La scelta aveva però favorito l'Alfa Romeo che, in assenza della rivale, iniziò a collezionare una serie di importanti vittorie sportive che ne incentivarono le vendite a discapito della Fiat. Decisa a rompere la supremazia dell'Alfa Romeo P2, nel 1927 la dirigenza Fiat diede ordine al Reparto costruzioni speciali di mettere in cantiere una vettura in grado di compiere tale impresa, dimostrando la mantenuta competitività della casa torinese.
Peraltro, il nuovo regolamento internazionale della Formula Grand Prix aveva diminuito la cilindrata massima da 2.000 a 1.500 cm³ e l'ultima versione del precedente modello "805" era ormai giunto alla massima evoluzione possibile. Era quindi necessario realizzare una vettura completamente nuova. Zerbi e Massimino rispolverarono un precedente progetto, probabilmente realizzato da Giulio Cesare Cappa, modernizzandolo con numerose modifiche.
La tecnica
[modifica | modifica wikitesto]Sia il motore che il telaio vennero pensati per superare, in originalità e rendimento, i limiti stabiliti dalla tecnica dell'epoca.
Per il propulsore furono ideati due semiblocchi da sei cilindri in linea da accoppiare, per formare un motore a dodici cilindri con disposizione a U. La distribuzione era a due valvole in testa, comandata dai tre alberi a camme soprastanti e la sovralimentazione era fornita da un compressore tipo Roots.
La parte più innovativa, però, era nel telaio e nella carrozzeria. Allo scopo di abbassare il baricentro i due tecnici pensarono di sistemare il gruppo motore-cambio non più appoggiato ai due longheroni portanti del telaio, ma inserito tra questi, anche conferendo una maggiore rigidità torsionale. La soluzione comportò una minore distanza tra i longheroni che non consentiva uno spazio sufficiente per il tradizionale abitacolo a due posti, né per separare l'abitacolo dal vano motore con il classico cruscotto. Tuttavia, la migliorata affidabilità dei propulsori aveva ormai reso superflua la presenza del copilota-meccanico, almeno per quanto riguardava le gare di breve durata, e venne deciso di eliminare il sedile a fianco del pilota, così creando la prima monoposto da Gran Premio nella storia dell'automobilismo.

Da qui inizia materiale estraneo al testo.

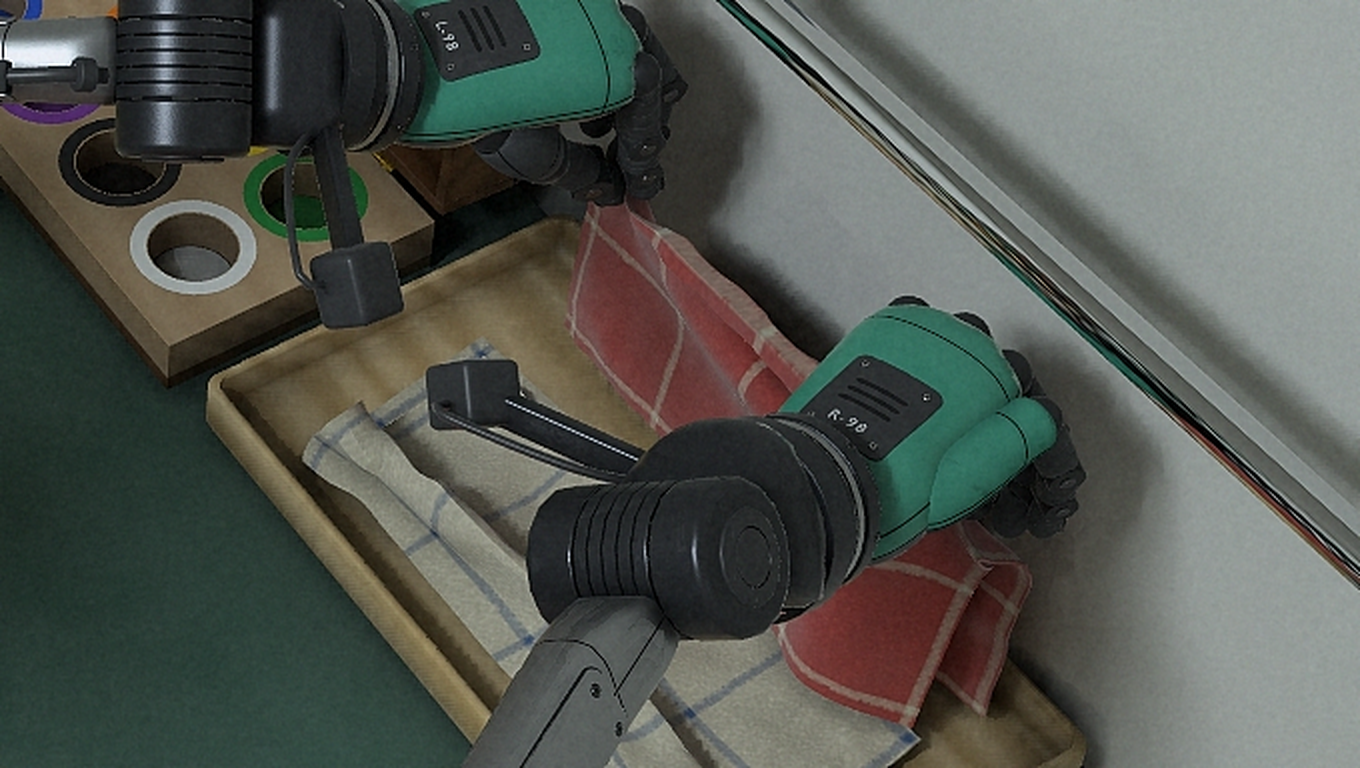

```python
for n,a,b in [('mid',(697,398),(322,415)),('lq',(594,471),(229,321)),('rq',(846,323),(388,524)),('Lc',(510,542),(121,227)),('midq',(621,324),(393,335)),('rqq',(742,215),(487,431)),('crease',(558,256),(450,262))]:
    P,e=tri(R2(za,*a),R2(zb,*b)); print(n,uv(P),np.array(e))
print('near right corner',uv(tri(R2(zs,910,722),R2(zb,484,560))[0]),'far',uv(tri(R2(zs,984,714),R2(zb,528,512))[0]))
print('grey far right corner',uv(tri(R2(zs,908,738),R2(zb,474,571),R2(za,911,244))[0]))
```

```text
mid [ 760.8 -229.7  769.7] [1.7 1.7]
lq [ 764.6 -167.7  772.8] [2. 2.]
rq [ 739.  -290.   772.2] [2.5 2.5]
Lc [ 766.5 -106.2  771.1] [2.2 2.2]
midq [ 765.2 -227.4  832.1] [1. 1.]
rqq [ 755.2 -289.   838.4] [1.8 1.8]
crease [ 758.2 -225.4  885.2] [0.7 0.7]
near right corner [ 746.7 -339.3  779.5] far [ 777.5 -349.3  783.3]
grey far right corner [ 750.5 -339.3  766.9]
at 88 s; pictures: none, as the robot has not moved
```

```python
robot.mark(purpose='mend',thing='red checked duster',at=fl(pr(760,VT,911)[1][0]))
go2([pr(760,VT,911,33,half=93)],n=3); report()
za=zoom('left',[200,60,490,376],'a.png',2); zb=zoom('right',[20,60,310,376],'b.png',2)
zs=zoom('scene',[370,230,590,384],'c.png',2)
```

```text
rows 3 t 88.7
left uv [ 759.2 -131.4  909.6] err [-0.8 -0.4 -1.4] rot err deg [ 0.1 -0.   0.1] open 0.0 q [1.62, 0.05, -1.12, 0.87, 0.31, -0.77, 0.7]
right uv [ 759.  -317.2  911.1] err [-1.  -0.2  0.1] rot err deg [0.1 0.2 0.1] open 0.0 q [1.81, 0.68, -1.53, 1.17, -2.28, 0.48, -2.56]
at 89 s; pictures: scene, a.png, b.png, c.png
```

Quanto alla contiguità tra l'abitacolo pilota e il vano motore, si provvide a dotare il volante di paratia concentrica in tela, fissata al piantone dello sterzo, che proteggeva il viso del pilota dagli schizzi d'olio fuoriuscenti da motore.[1]
In tutto furono costruiti 4 motori a dodici cilindri "Tipo 406" e un solo telaio "Tipo 806".
La vettura
[modifica | modifica wikitesto]Rispetto alle specifiche tecniche dell'epoca, la Fiat 806 si fece subito notare per l'altezza dal suolo e la sezione frontale assai ridotte. La casa dichiarava una potenza di 187 CV a 8.500 giri/min e una velocità di circa 240 km/h, con un consumo medio di circa 35 litri ogni 100 km. Dotata di cambio a 4 marce e retromarcia, vantava sospensioni ad assale rigido con ammortizzatori a frizione e freni a tamburo sulle quattro ruote comandati meccanicamente e assistiti da servofreno.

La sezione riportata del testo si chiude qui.